これに対し、明治民法は戸主権を強化し、個人主義的な旧民法の家族法部分を半封建的に修正したものであるとの理解が一時支配的であったが、旧民法と明治民法が大差ないことを説明できず、実証的な根拠が無いと批判されている[38]。
外国法の法理は、明治民法においては旧民法以来日本独自の固有法が多いために、家族法の解釈において主要な参考資料にならないと説明されていた[39]。
これに対し、日本独自の家制度が除去された戦後の改正民法は大陸法の発展である[40]。特に相続法につき、専門用語や技術的な規定を通して、旧民法以来のフランス法の影響が強調[41]されることがある。

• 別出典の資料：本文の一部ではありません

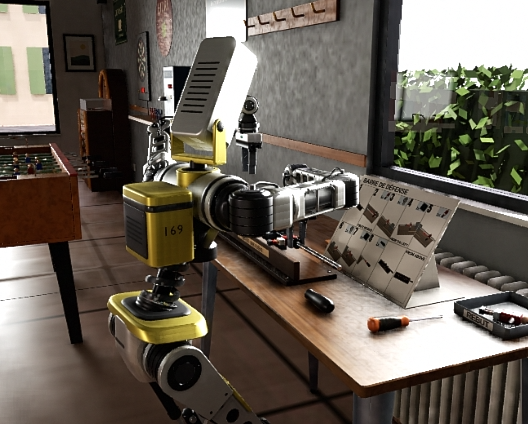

刑事訴訟法や憲法と異なり、立法におけるGHQからの積極的干渉及びアメリカ法の影響は否定されている[42]。 現行の日本民法典の財産法部分については、日本法独自の部分を有しながらも基本的にはフランス民法典の延長線上にあった旧民法と異なり、膨大な外国法典、草案、法令等を参照し、比較法の手法によって取捨選択することで立案されたと評価されており[43](参酌民法[44])、その中でも特にヴィントシャイトを中心にローマ法を再構成して起草されたドイツ民法第一議会草案[45][46]に多くを依拠しているとするのが伝統的通説である[47]。 ただし、物権法の分野に限っては、日本独自の法慣習や社会的実態を考慮すべきことから、影響が他分野に比べ相対的に低くなっている(特に不動産物権変動)[48]。もっとも、土地法分野は、旧民法からの離脱が最も顕著な分野の一つでもある[49]。 このドイツ民法第一草案は、19世紀ヨーロッパの法律思想である個人主義的自由主義の集大成であり[50]、自然法論にも歴史法学にも偏することなく、民族を問わず適用されるローマ法の万民法を抽象化したもので、世界各国の立法・判例・学説に多大な影響を与えた完成度の高いものであった。 しかし、その自由主義と政治的中立性の故に、社会的弱者への積極的救済が社会政策に丸投げといううらみがあり、またそのローマ法的・個人主義的性格は、農村由来の団体主義を基本とするゲルマン法との抵触が問題となり、更に、学問的抽象性の高さは実務的な運用性に長ける分、法律の素人には難解であった。ギールケらによる批判を受けて第二・第三草案で修正されたものの、根本的修正は至らずドイツ民法典として成立している[51]。 民法典論争を経て成立した明治民法(特に財産法)もそれらの性質を継承しているため、批判の対象になっている[52]。 なおドイツ固有のゲルマン法の影響が拡大した第二草案は起草の途中から参照している[53]。特に即時取得の制度にゲルマン法の影響が見られる[54]。 日本民法起草にあたって参照された他のドイツ法系の法典・草案としては、ザクセン、プロイセン、スイス(連邦法・州法)[55]、オーストリア、モンテネグロなどがあり、他方、フランス法系ではフランス・イタリア・スペイン・ベルギー・オランダ・ポルトガルなど、英米法系ではインドやイギリス・アメリカ法など[56]、そのほかにもロシア民法などが挙げられており、この内特に有益であったものとして、ドイツ・スイス・モンテネグロ・スペインが梅によって挙げられている[57][58]。 それらの影響の比率については、明治時代の民法学者岡松参太郎は、当時の立法過程を分析した結果、独6、仏3、英0.2、日本慣習0.8であると指摘していた[59]。 なお英米法に由来するものとしては、ウルトラ・ヴィーレスの法理を規定した民法34条(法人の能力)や、Hadley v. Baxendale事件の判決で表明されたルールを継受した民法416条(損害賠償の範囲)等がある。起草者の穂積が当初イギリスに留学したことの影響と推測されている[60]が、梅の担当部分にも僅かに英法の影響が見られるほか[61]、大陸法系の民法中特に条文数が少なく、必要最低限しか書かずに多くを判例に委ねる規定の仕方自体、判例法国である英米法の考え方を一部採りいれたと理解されている[62]。